Galatasaray’ı dörtleyen Başakşehirspor’un, Fenerbahçe’yi de benzer bir skorla madara edeceğini düşünenlerin çok yanıldığı bir maç oldu.
Malum stadyum zaten bir kabus, adeta iyi oynayanı cezalandırmak için tasarlanmış, rakip kontratak oynamayı seviyor, Semih formda ve hırs yapmış.
Gerçekten de Fenerbahçe’nin zorlanması için pek çok sebep vardı.
İsmail Kartal son maçta yakaladığı ideal orta saha üçlüsünü belli ki bu sebeplerden dolayı sahaya süremedi veya bu üçlünün ideal olmadığını düşünüyor.
Raul Meireles çok koşsa bile orta göbekteki üçlünün, Topal, Emre, Diego olması lazım.
Başakşehirspor’un klasik bir kontratak takımı anlayışı içinde oynamasını herkes bekliyordu. Nitekim de öyle oldu.
Maçın ilk 10 dakikasına kadar gol arar bir hava içinde baskı kurmaya çalıştılar, orta sahada diş geçiremeyince de hemen kontratak takımı hüviyetine döndüler.
Hep söylüyoruz, başarının anahtarı belli. Orta sahayı çabuk ve dikine oynayacaksın, iki kanat bekin hücumda standartlarında oynayacak.
Gökhan ve Caner kıpırdadı, Alper sürekli yıprattı ve Fenerbahçe belirli dakikalarda şiir gibi oynamaya başladı ve beklenen gol Caner-Gökhan ve Kuyt işbirliğinden geldi.
Fenerbahçe ilk yarı boyunca tempoluydu ama üretken değildi.
Alves’in yokluğu topu hücuma sokarken çok belli oldu.
İkinci yarı başlarken sahada Meireles’i göremeyenler tamam Diego geliyor derken Selçuk Şahin’i görünce eminim ki hayal kırıklığına uğradılar.
Maçın ve Fenerbahçe’nin en iyi futbolcusu Alper’in ikinci yarının hemen başında attığı muhteşem plase golüyle maçın gidişatı netleşti.
Bugün Fenerbahçe gerçekten göz doyuran bir futbol ortaya koydu. Caner ve Gökhan iyi oldu mu zaten zorlanmıyor Fener ama başarının sırrı yine de dikine oyunda.
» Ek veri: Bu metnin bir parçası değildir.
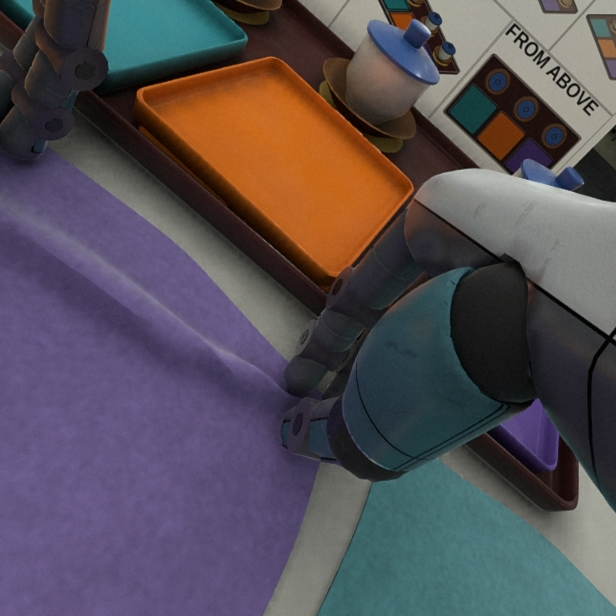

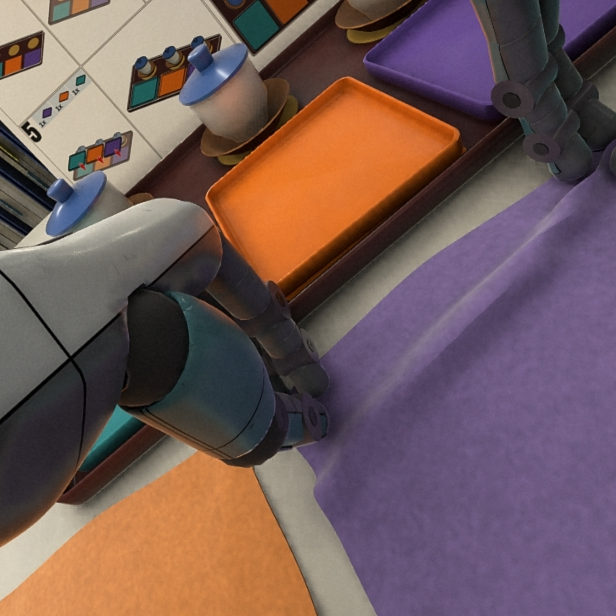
” Ersun geldi bana dedi ki, Erkan Zengin’i alalım. Ne yapacaksın dedim, dikine oynuyor dedi. Elinde Alper var dedim, nerde oynayacaksın dedim, kimin yerine oynayacaksın dedim.
Futbolda dikine oynamanın mantığını herhalde Ismail Kartal anladı. Bu maçta da herkes anlamıştır sanıyorum. Kuyt’ın yerine de koy dikine bir adam, ne oluyor gör.
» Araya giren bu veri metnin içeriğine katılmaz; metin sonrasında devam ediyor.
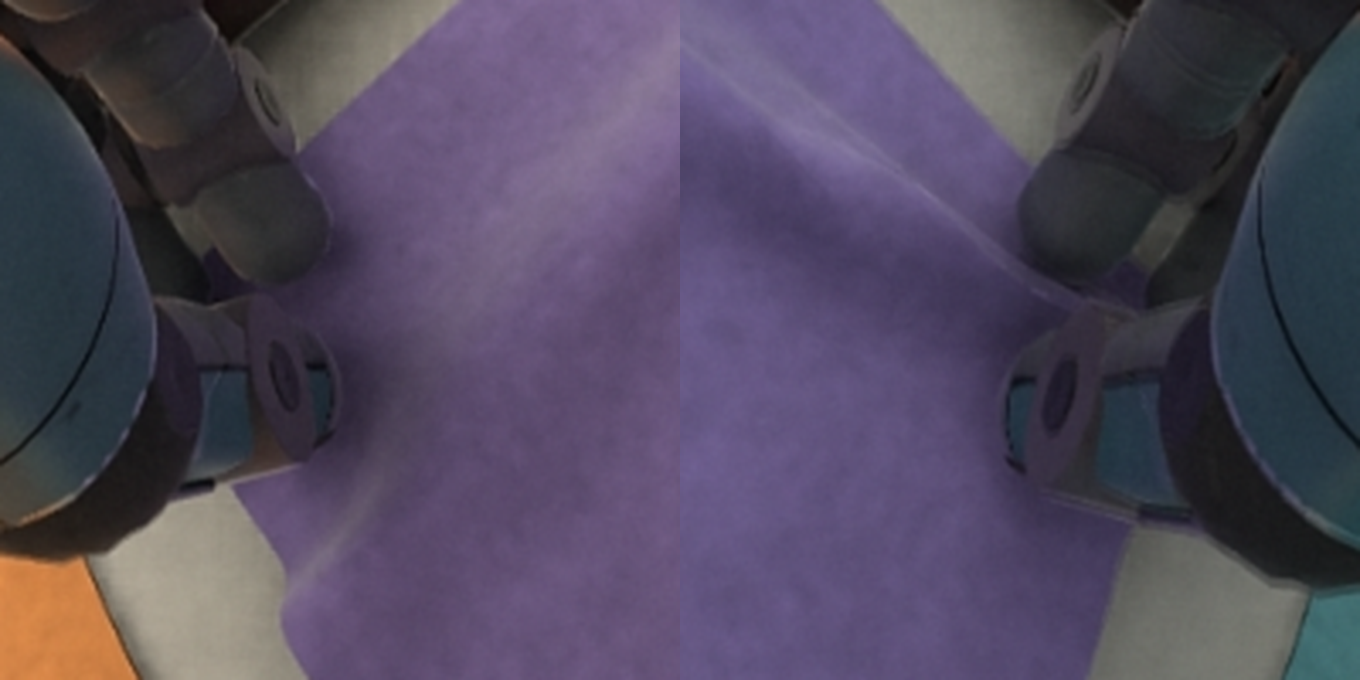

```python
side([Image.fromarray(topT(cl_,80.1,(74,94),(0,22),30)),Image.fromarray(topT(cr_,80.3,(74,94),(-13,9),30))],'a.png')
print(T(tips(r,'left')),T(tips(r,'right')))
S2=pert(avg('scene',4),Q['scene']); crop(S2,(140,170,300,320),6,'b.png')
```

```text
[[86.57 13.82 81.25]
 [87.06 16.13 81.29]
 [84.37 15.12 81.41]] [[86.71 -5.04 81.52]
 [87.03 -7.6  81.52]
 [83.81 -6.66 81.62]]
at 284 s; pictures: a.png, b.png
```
Sezon basından bu yana ligin ikinci yarısını 5 puan geride tamamlayalım, bu fikstür avantajı ile şampiyon oluyoruz diyordum.
Temennim gerçekleşti, görkemli bir futbolla ilk yarıyı kapadık.
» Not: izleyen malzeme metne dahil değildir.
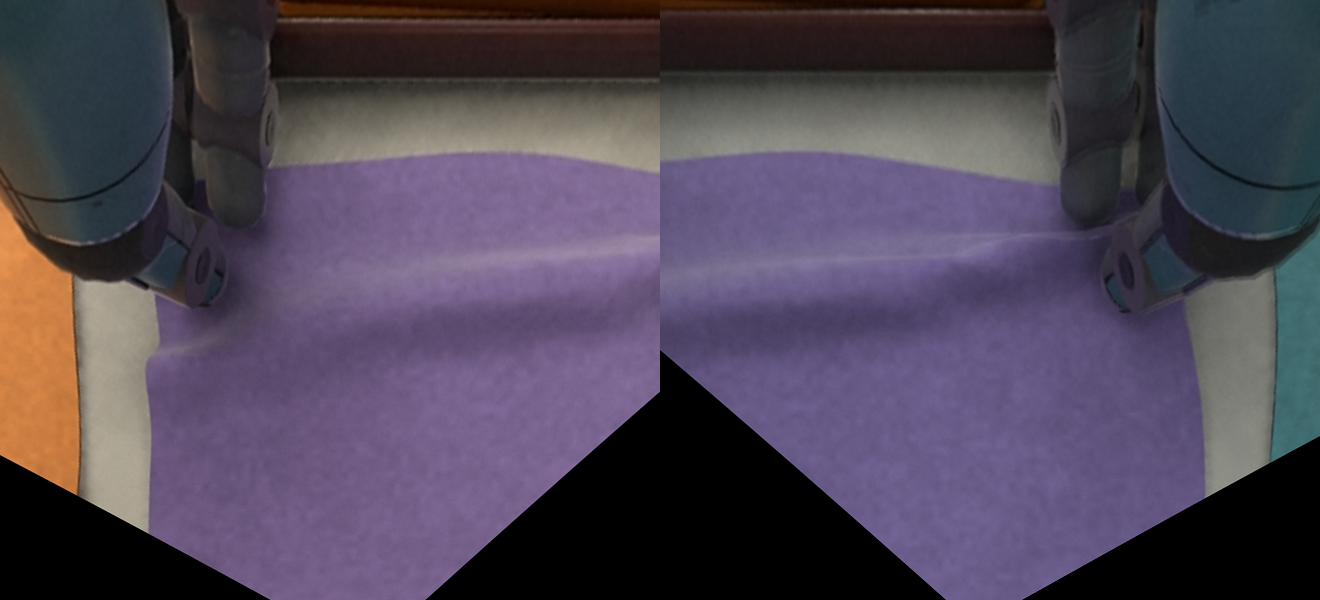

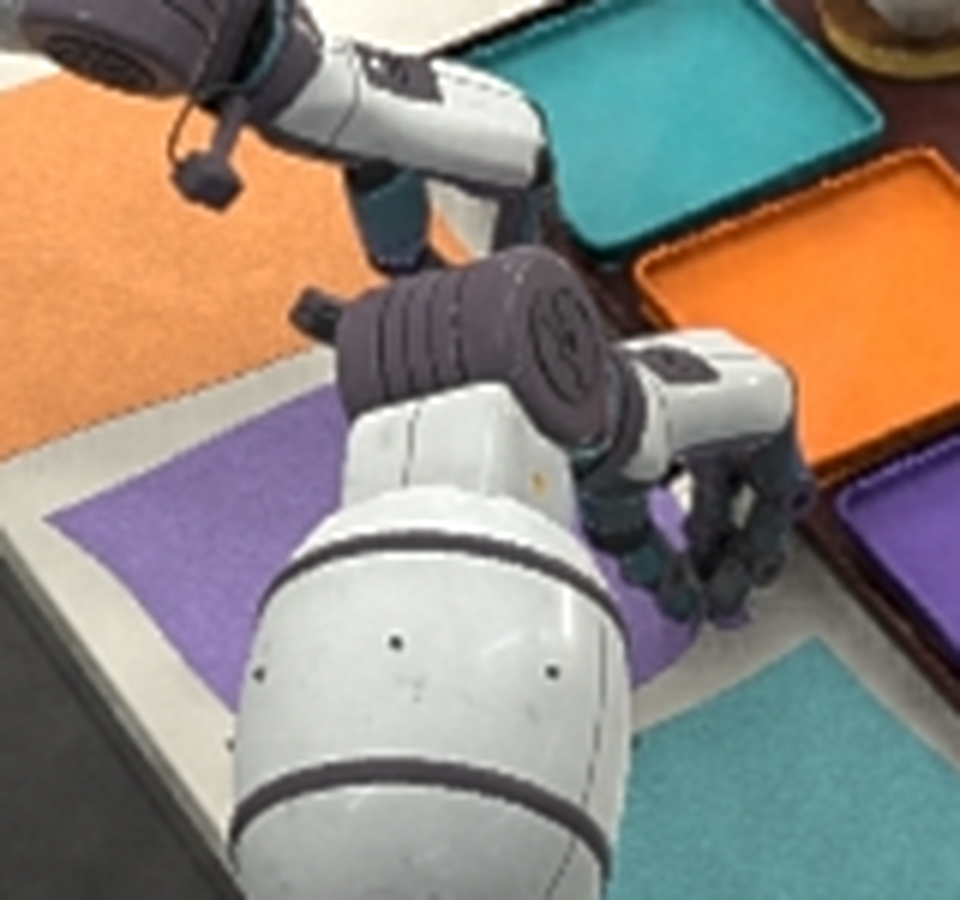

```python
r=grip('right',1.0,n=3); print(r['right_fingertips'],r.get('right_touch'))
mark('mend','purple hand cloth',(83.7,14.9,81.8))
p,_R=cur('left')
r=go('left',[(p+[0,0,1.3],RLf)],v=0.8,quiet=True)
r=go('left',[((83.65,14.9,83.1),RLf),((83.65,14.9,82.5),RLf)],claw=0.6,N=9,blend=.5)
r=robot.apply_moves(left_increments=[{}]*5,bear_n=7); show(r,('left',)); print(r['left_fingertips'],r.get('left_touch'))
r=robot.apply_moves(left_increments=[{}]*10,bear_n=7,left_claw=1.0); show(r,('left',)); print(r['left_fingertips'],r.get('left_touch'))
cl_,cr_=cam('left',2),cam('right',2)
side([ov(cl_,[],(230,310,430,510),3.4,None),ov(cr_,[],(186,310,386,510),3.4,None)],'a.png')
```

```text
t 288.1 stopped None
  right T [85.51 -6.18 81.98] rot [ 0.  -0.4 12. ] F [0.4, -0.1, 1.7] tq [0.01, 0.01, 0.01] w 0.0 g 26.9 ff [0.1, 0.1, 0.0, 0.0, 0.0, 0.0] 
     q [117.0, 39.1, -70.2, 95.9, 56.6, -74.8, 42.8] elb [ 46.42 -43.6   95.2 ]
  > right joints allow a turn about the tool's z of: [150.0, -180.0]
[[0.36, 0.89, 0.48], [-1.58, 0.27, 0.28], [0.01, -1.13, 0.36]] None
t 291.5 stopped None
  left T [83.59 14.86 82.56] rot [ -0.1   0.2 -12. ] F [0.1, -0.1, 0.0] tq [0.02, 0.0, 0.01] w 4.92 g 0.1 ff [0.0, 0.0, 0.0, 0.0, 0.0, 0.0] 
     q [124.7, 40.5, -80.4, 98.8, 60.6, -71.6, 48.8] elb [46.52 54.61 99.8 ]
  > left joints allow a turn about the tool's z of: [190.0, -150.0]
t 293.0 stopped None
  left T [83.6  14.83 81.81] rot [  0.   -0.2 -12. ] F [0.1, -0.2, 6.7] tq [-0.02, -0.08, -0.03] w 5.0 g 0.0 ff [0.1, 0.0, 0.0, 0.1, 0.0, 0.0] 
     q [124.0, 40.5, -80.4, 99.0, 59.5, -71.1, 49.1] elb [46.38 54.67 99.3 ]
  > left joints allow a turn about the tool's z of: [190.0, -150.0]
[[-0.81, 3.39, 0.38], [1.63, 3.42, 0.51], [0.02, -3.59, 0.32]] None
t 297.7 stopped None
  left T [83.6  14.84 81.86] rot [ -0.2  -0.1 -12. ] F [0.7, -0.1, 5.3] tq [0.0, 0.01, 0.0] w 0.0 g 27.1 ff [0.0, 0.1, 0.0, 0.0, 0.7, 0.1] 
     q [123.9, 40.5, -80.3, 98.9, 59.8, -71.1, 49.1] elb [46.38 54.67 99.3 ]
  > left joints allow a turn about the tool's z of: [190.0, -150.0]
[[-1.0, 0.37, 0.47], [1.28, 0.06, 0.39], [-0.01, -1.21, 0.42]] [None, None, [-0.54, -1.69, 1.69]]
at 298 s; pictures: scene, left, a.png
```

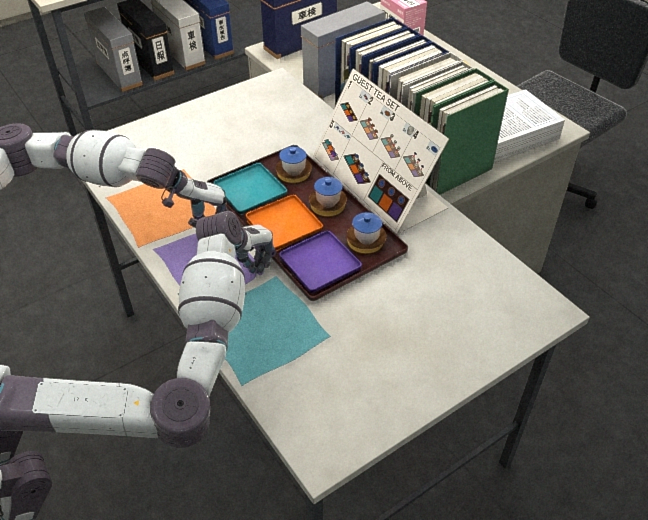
Dikine bir kanat ve gol üstüne gol kaçıran Moussa’nın
bölgesine alınabilecek bir santrfor şampiyonluğu çok rahat getirir.
Ligin ilerleyen haftalarında lig giderek zorlaşacak. Bu bir gerçek. İsmail KARTAL ile zorlu virajları dönüp dönemeyeceğimiz konusunda endişelerim var.
Bu kadronun üstüne bir şeyler koymak lazım. İsmail Hoca’nın işini kolaylaştırmak lazım. Bir hedef santrfor ve bir kanat oyuncusu şart.
Bir de Diego diyorum, biraz Yürek diyorum. Cesaret diyorum.
Bu cesareti gösteremezsen 4. yıldızı göremezsin.
Transfer demişken transfer gündemini meşgul eden iki oyuncudan haber vereyim.
Bursaspor’lu Ozan Tufan ve Şener’le ilgili.
Kulübe ait benzin istasyonu Totale, 30 trilyona satılmak üzereyken son anda çıkan pürüz nedeniyle Bursaspor bu iki oyuncuyu satmak zorunda.
Çok büyük bir aksilik olmazsa iki oyuncu da satılacak. Maalesef gelen tek transfer teklifi Trabzonspor’dan şu an için.
Bursaspor Ozan için 6, Şener için 4 milyon istiyor. Pazarlıklar devam ediyor.
Herkese keyifli bir pazar günü ve 4 yıldızlı bir 2015 diliyorum.
Şampiyonlukta mutlaka herkesin emeği var, adam kayırıyormuş gibi olmasın ama şampiyonlukta en büyük pay sahibi Alper ve Topal olacak gibi.